The Plagiarism Working Group in May 2007 defined plagiarism as “the use of the work of others without acknowledgement”. This definition includes not just written work but also music, images, computer code and ideas.
The design of assessment, both in the questions asked and the ways in which those questions are asked can play a major role in minimising the opportunities for plagiarism.
If you suspect plagiarism has occurred the Student Progress Service provides advice (see under the Assessment Irregularities information).
The Turnitin service can be used to check electronically available written work and is integrated with Blackboard. Read the introductory guide to using Turnitin with Blackboard.

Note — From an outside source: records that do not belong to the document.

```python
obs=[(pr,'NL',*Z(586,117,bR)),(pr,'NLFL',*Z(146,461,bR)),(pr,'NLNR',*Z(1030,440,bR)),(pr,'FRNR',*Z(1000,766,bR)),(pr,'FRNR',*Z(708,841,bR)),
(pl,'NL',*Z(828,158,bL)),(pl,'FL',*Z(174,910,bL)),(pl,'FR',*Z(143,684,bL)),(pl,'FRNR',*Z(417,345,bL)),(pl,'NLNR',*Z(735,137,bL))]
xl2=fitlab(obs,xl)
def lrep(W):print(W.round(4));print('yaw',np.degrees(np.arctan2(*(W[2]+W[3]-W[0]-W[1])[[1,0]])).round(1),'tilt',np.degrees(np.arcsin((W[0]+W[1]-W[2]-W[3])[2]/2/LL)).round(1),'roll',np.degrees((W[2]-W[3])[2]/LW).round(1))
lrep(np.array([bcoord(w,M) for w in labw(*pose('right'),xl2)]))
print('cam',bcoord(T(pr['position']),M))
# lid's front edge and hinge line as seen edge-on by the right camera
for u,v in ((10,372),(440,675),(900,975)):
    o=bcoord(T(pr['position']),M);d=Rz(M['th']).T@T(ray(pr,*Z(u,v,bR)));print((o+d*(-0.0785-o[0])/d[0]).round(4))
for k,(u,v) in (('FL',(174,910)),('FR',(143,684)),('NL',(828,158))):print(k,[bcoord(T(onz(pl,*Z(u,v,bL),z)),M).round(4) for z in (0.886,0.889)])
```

LTDS offers, via the Staff Development Workshop (SDU), a dedicated workshop which investigates the drivers which influence students to plagiarise, considers practical ways to minimise the likelihood of plagiarism occurring, and discusses ways of detecting plagiarism (including Turnitin software) and the steps to take if you think you have found an instance of plagiarism. If the workshop dates are not suitable LTDS are happy to run bespoke events for small groups.
The Right-Cite webpages provide further information and links to resources for staff and students.
The IJEI is an international, peer-reviewed journal providing a platform for educators across all sectors to research issues in the multi-disciplinary field of educational integrity. The IJEI challenges readers to consider the changing nature of education in a globalised environment, and the impact that conceptions of educational integrity have on issues of pedagogy, academic standards, intercultural understanding and equity.